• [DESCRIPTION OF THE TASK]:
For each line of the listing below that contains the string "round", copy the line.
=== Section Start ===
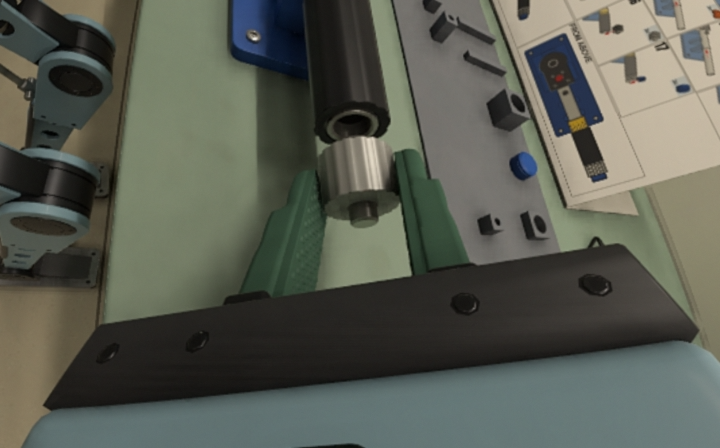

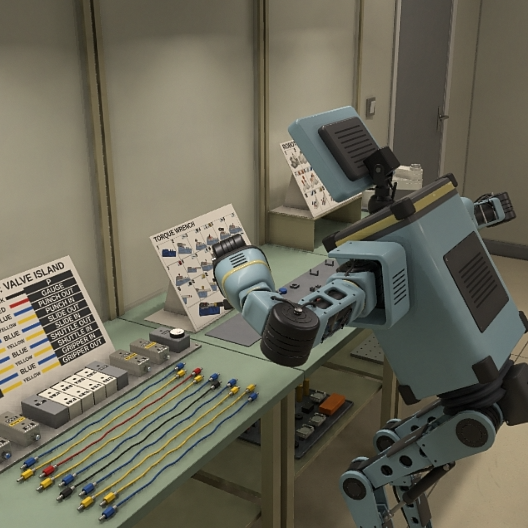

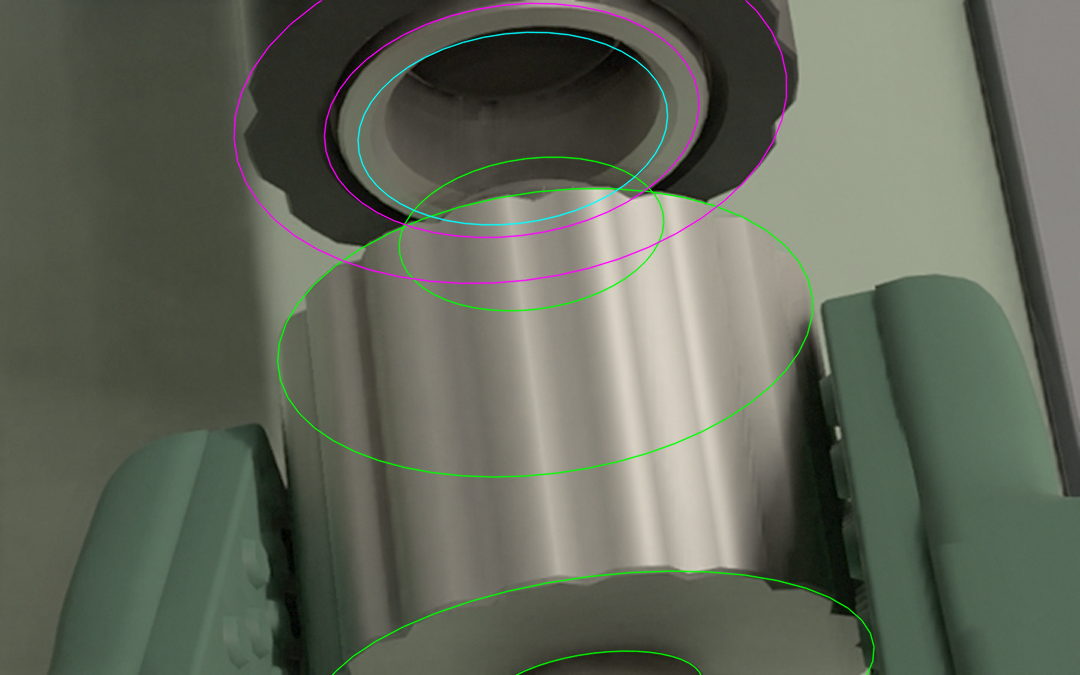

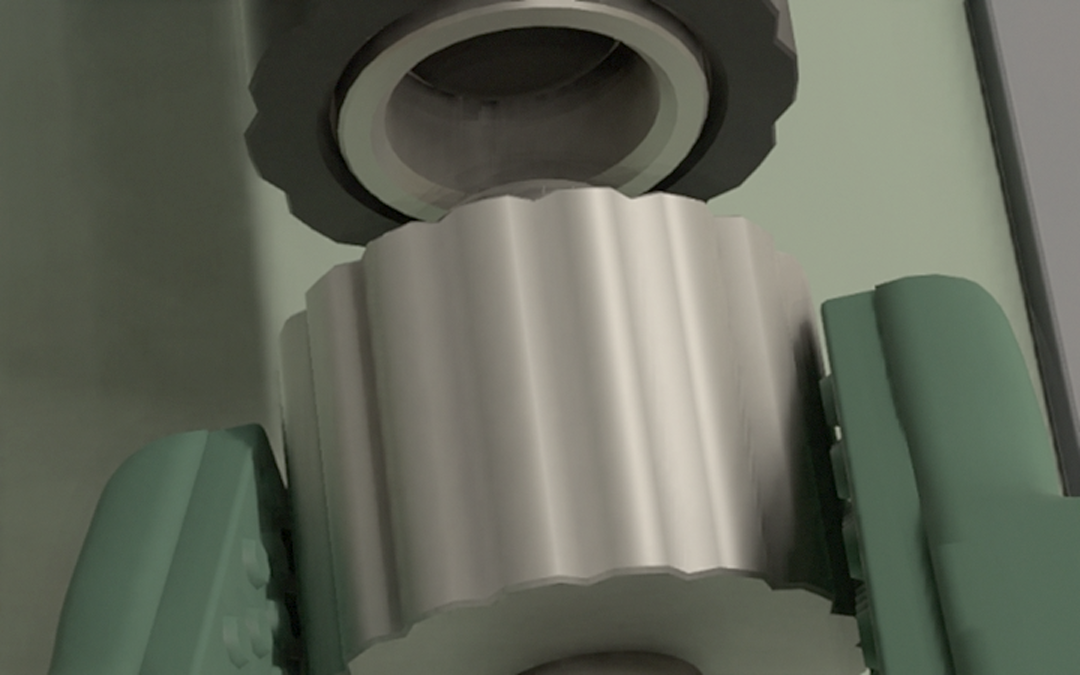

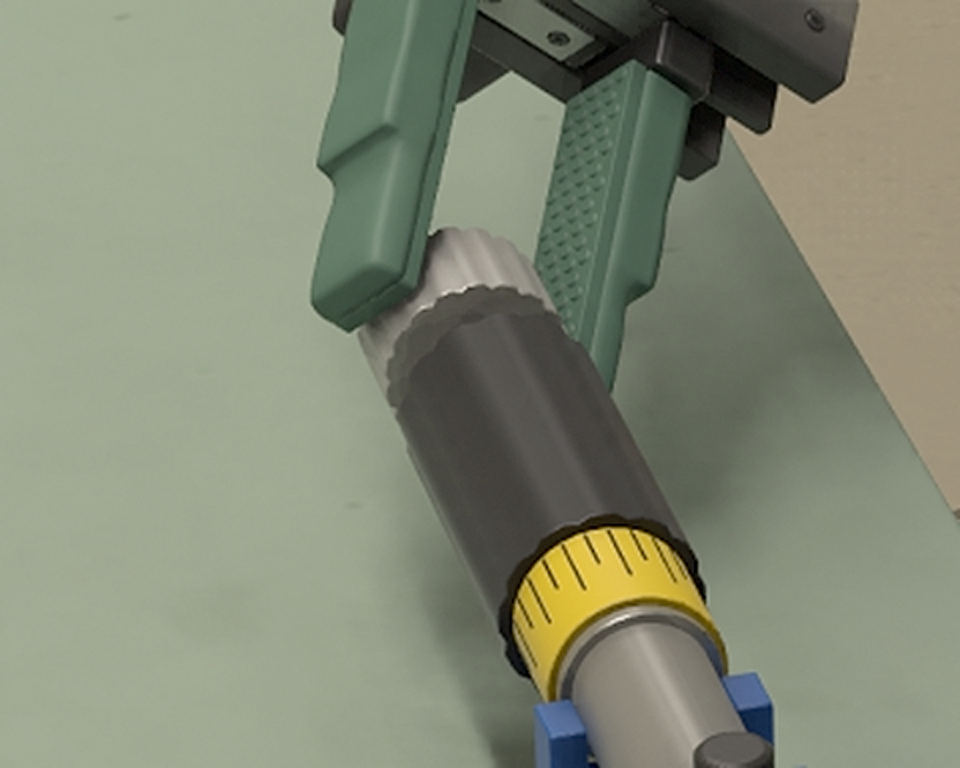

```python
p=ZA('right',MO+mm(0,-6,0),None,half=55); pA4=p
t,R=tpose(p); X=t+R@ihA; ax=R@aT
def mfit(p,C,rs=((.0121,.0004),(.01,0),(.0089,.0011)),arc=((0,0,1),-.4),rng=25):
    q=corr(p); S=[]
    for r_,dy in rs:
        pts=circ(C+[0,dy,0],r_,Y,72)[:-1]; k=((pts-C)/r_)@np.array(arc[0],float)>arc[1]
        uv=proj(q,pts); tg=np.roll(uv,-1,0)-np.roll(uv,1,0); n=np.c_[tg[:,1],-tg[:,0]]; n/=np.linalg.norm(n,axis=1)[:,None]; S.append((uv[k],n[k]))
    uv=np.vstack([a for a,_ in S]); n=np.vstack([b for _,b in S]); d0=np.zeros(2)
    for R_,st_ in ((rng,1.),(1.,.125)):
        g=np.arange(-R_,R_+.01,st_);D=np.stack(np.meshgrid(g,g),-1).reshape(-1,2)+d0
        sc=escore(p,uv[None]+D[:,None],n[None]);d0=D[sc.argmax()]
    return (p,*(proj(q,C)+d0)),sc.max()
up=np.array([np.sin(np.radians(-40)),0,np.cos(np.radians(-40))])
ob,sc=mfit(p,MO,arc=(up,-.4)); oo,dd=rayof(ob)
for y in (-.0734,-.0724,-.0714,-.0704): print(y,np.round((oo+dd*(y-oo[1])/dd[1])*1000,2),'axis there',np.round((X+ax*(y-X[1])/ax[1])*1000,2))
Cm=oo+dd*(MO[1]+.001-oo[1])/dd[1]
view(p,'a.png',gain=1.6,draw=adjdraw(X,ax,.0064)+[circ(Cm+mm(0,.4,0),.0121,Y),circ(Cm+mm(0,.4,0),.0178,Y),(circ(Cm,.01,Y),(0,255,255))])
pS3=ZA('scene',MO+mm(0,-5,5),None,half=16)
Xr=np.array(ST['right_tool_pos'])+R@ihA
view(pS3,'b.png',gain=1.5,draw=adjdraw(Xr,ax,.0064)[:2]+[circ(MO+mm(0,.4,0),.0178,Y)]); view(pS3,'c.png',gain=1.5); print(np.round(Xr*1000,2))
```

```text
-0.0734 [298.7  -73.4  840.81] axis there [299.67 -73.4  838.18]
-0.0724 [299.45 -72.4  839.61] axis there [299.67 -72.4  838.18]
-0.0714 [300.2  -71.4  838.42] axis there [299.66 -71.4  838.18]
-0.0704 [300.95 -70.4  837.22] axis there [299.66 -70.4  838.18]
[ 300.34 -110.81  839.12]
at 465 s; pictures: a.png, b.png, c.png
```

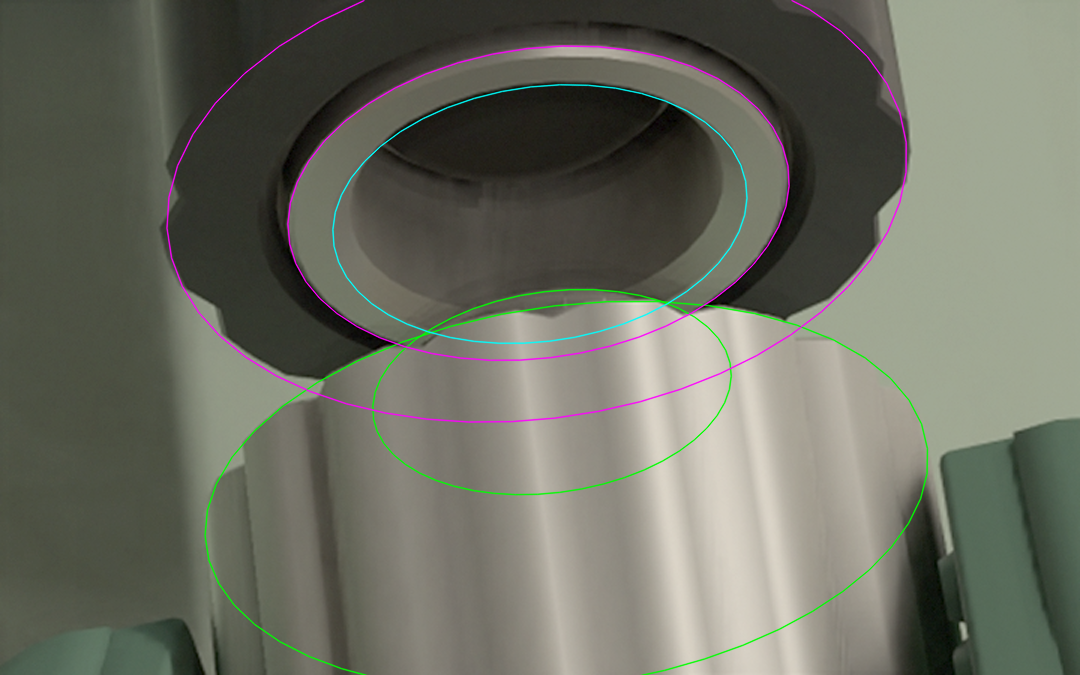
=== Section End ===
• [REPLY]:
for y in (-.0734,-.0724,-.0714,-.0704): print(y,np.round((oo+dd*(y-oo[1])/dd[1])*1000,2),'axis there',np.round((X+ax*(y-X[1])/ax[1])*1000,2))
view(pS3,'b.png',gain=1.5,draw=adjdraw(Xr,ax,.0064)[:2]+[circ(MO+mm(0,.4,0),.0178,Y)]); view(pS3,'c.png',gain=1.5); print(np.round(Xr*1000,2))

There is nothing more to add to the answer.